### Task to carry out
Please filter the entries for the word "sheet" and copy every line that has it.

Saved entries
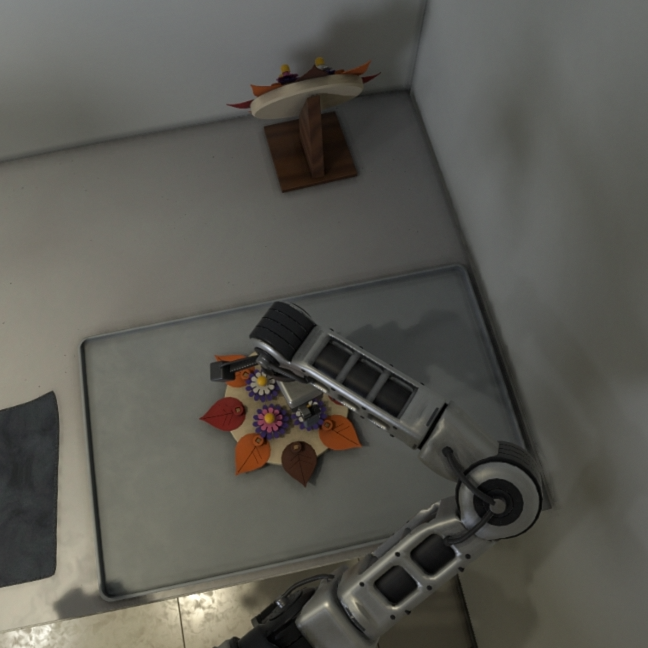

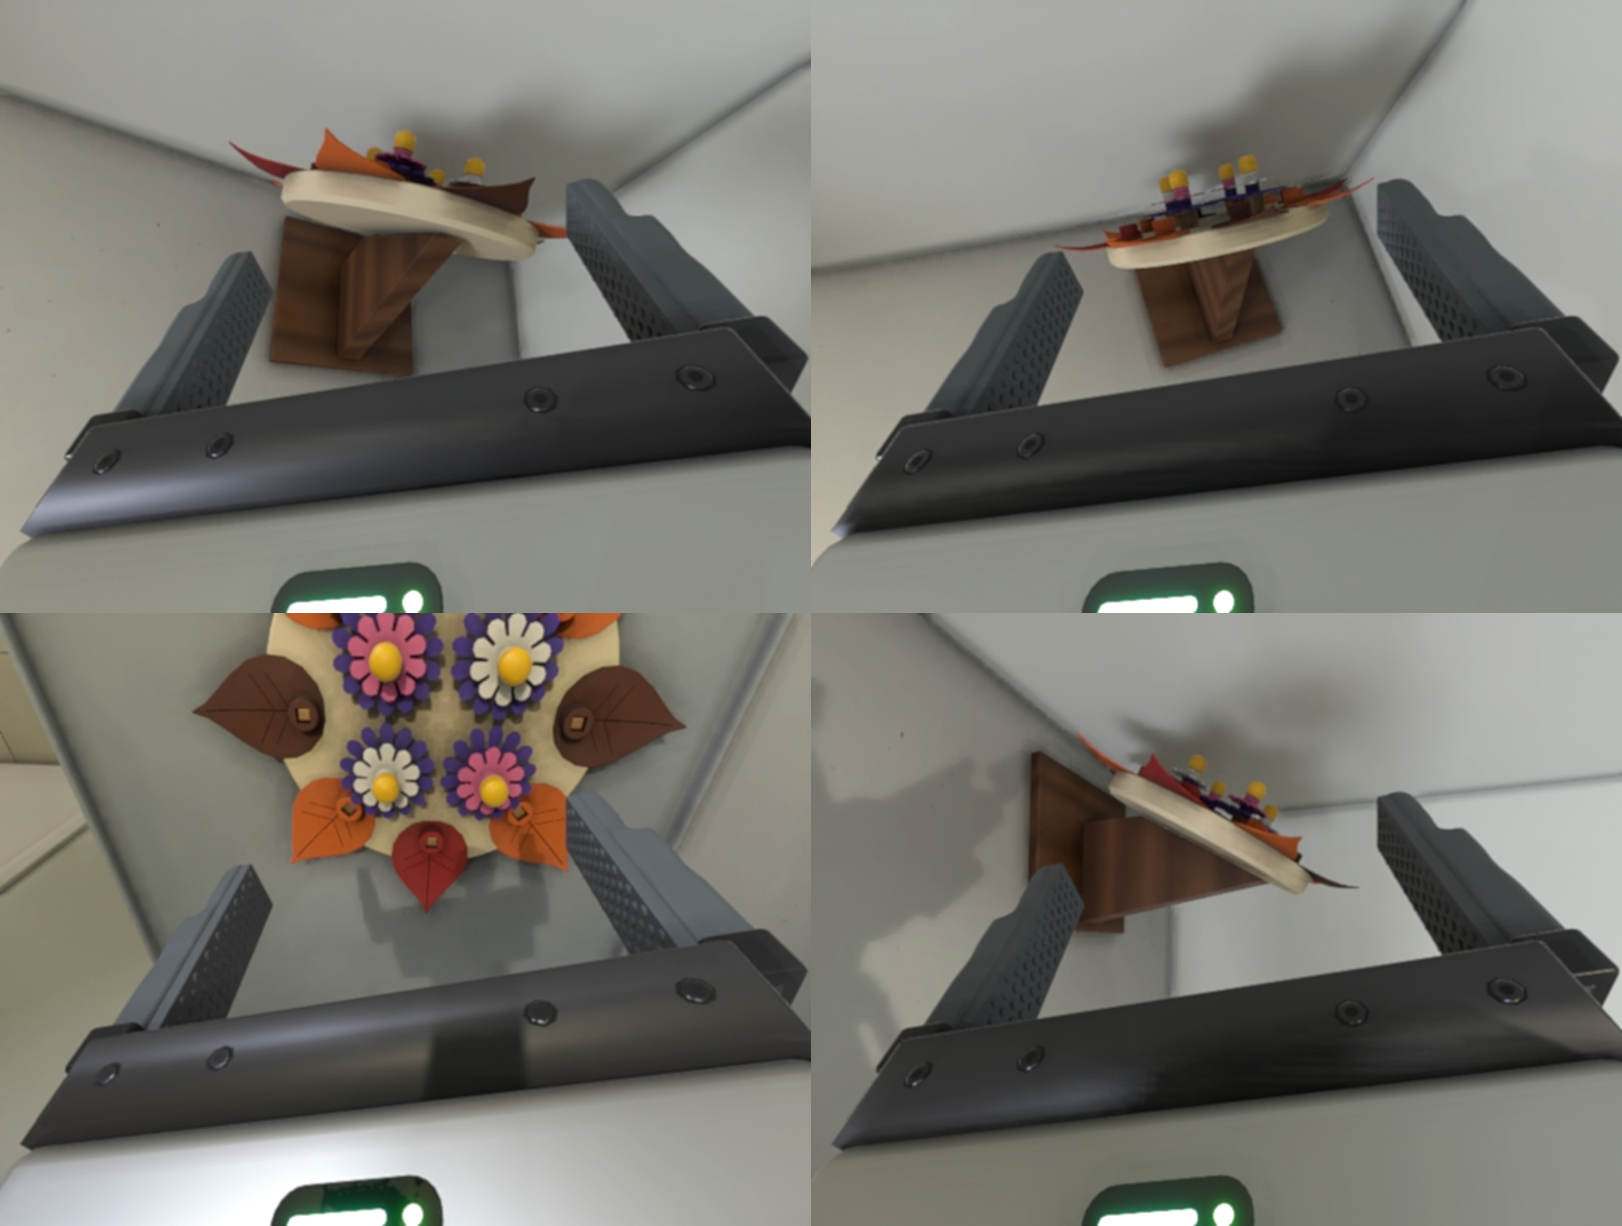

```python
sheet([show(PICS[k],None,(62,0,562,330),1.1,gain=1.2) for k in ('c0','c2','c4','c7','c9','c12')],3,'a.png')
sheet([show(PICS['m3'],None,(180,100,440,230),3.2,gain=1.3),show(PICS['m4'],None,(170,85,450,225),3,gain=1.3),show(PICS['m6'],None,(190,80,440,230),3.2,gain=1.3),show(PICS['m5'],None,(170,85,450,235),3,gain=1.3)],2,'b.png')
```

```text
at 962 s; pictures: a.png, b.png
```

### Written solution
sheet([show(PICS[k],None,(62,0,562,330),1.1,gain=1.2) for k in ('c0','c2','c4','c7','c9','c12')],3,'a.png')
sheet([show(PICS['m3'],None,(180,100,440,230),3.2,gain=1.3),show(PICS['m4'],None,(170,85,450,225),3,gain=1.3),show(PICS['m6'],None,(190,80,440,230),3.2,gain=1.3),show(PICS['m5'],None,(170,85,450,235),3,gain=1.3)],2,'b.png')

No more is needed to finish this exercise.